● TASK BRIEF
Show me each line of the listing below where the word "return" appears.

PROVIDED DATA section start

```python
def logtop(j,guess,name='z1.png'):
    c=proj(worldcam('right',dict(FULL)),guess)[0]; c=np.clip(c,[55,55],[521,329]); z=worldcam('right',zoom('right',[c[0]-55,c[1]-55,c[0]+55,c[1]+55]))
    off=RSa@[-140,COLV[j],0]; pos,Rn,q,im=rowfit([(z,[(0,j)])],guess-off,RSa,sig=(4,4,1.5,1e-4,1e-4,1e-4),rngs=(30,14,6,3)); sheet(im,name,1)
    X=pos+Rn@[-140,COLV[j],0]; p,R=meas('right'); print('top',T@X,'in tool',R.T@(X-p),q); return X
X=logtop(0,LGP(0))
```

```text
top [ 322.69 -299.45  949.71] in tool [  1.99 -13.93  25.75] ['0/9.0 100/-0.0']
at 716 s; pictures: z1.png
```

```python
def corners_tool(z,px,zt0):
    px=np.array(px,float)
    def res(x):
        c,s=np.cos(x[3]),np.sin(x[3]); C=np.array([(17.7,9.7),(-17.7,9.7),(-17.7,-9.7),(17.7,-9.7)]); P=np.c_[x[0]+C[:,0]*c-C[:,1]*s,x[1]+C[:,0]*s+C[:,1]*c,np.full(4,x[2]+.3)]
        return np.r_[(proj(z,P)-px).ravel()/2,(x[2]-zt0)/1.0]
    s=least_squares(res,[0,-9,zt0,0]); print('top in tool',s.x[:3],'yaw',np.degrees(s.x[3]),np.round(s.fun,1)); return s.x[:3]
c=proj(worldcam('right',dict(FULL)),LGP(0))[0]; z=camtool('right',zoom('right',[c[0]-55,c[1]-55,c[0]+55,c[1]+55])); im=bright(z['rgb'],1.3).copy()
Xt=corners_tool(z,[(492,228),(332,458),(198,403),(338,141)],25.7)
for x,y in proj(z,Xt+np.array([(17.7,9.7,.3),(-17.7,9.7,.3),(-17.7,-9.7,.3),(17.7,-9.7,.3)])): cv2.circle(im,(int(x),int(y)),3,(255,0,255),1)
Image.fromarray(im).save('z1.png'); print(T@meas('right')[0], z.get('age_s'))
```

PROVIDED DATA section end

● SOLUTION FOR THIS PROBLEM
    X=pos+Rn@[-140,COLV[j],0]; p,R=meas('right'); print('top',T@X,'in tool',R.T@(X-p),q); return X
        return np.r_[(proj(z,P)-px).ravel()/2,(x[2]-zt0)/1.0]
    s=least_squares(res,[0,-9,zt0,0]); print('top in tool',s.x[:3],'yaw',np.degrees(s.x[3]),np.round(s.fun,1)); return s.x[:3]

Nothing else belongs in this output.